The project began with a collaborative effort to identify and define the
critical communication skills needed by physicians in the practice of
medicine. These skills are outlined in Our Competency Document that encompass
three domains: communicating with the patient, communicating about the
patient, and communicating about medicine and science. Each school is
encorporating these competencies into a communications curriculum. Other
key elements of the Macy initiative include: faculty development, curriculum
implementation, and evaluation of the education and training intervention.

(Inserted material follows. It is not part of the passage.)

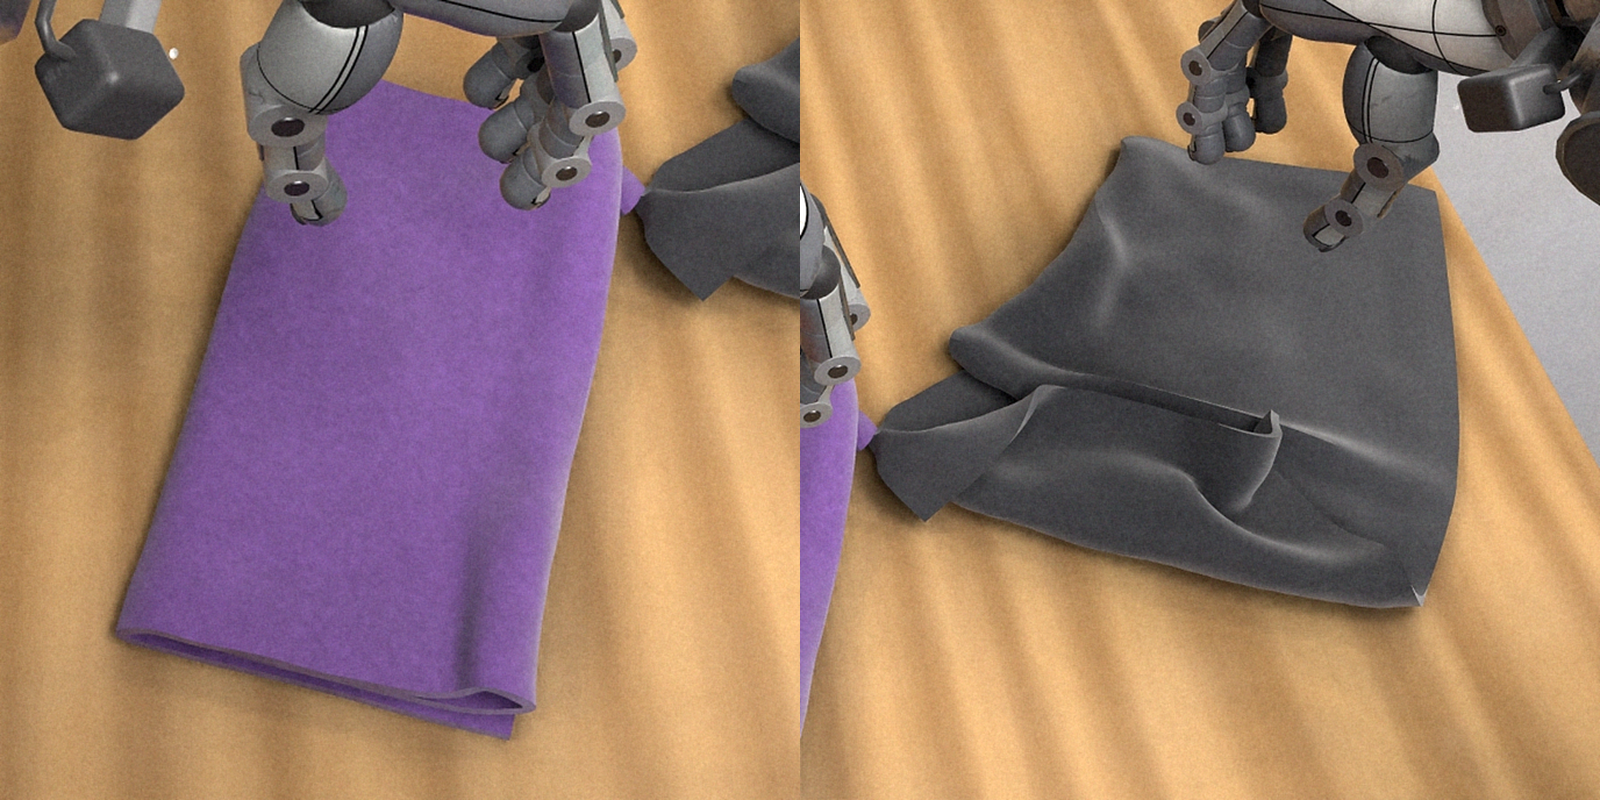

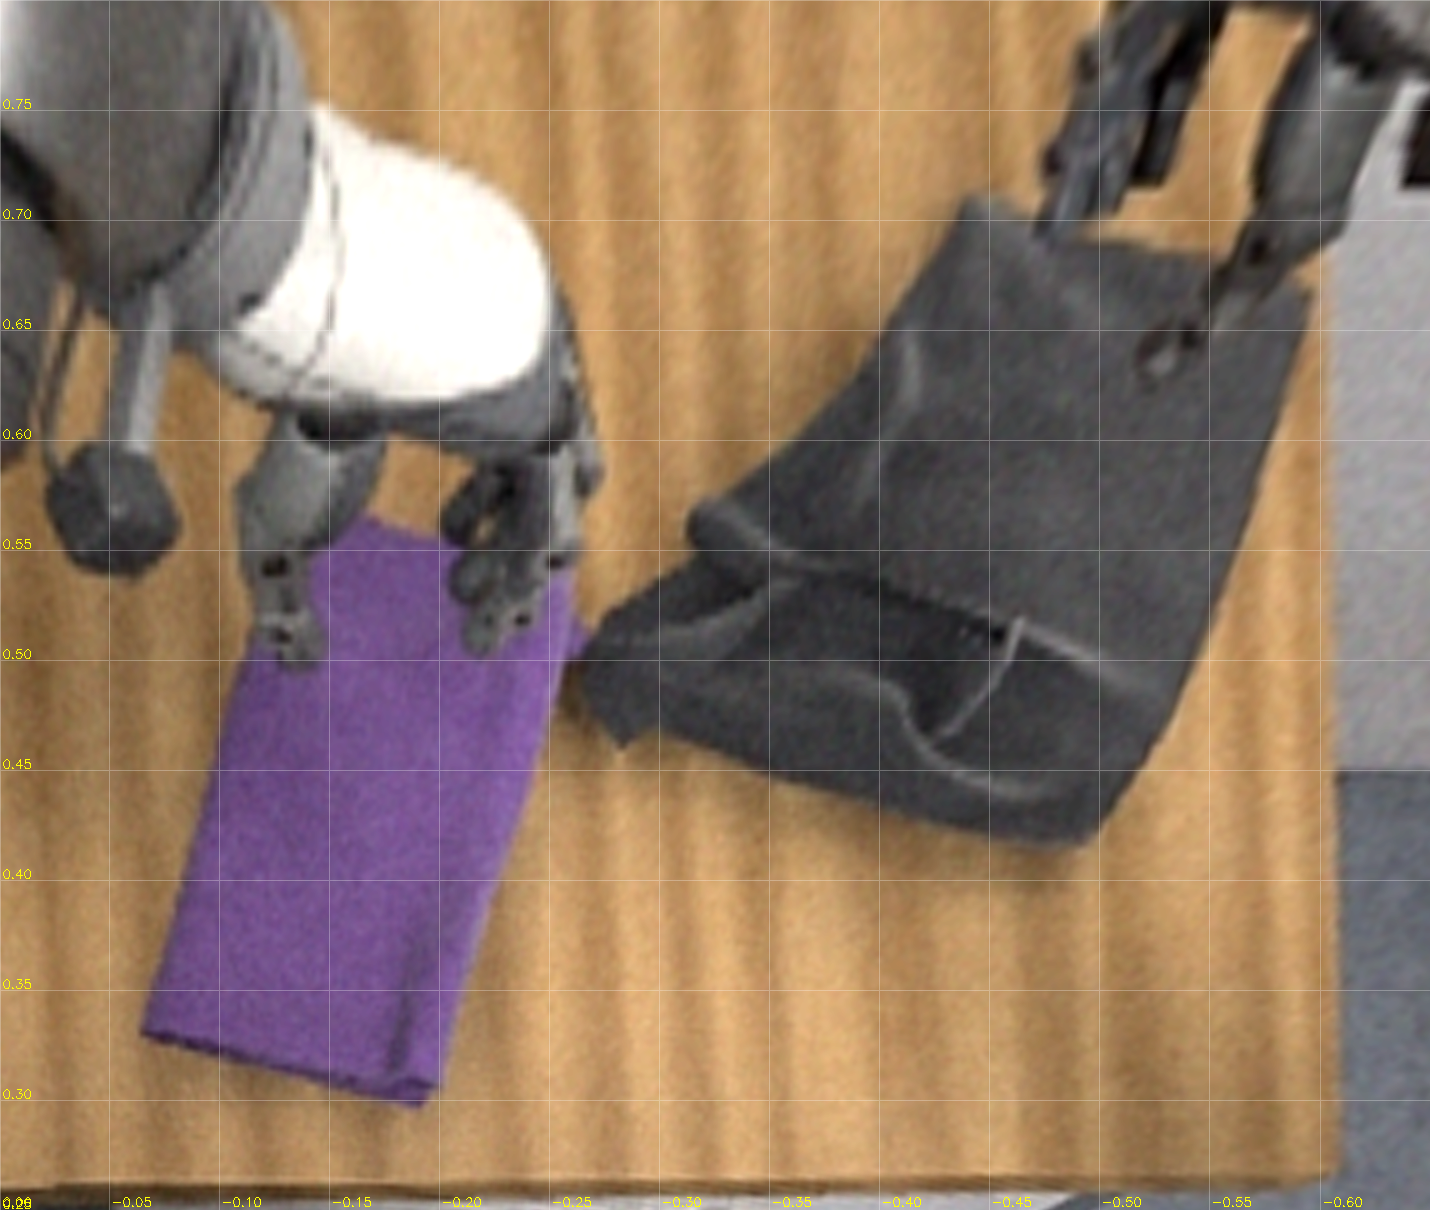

A Macy Scholars Program in Health Communication will also be initiated.
Background:
The Need Identified
Beginning in the late
1960's, a growing body of research and conceptual analysis of physician-patient
ineractions documented the paramount importance of communication in health
care. Improved communication skills in practitioners increases the health
of patients by increasing the effectiveness, efficiency, and cost-effectiveness
of acute, chronic, and preventive health care and enhances the satisfaction
of patients and practitioners.
Because our ability
to communicate is the major medium of practice and advancement of our
field, as well as the basis by which the public judges our profession,
improved communications will advance the field itself in fundamentally
important ways.
Medical school began
to teach communication skills, typically a six-week course given during
the first or second year. Although in 1988, 35% of schools had such teaching,
and by 1993, 65% had, communication skills during the clinical years were
not addressed and student skills were documented to decline markedly in
the clinical years.
Major leadership
organizations in academic medicine, such as the American Association of
Medical Colleges, and the LCME (the medical school accrediting agency)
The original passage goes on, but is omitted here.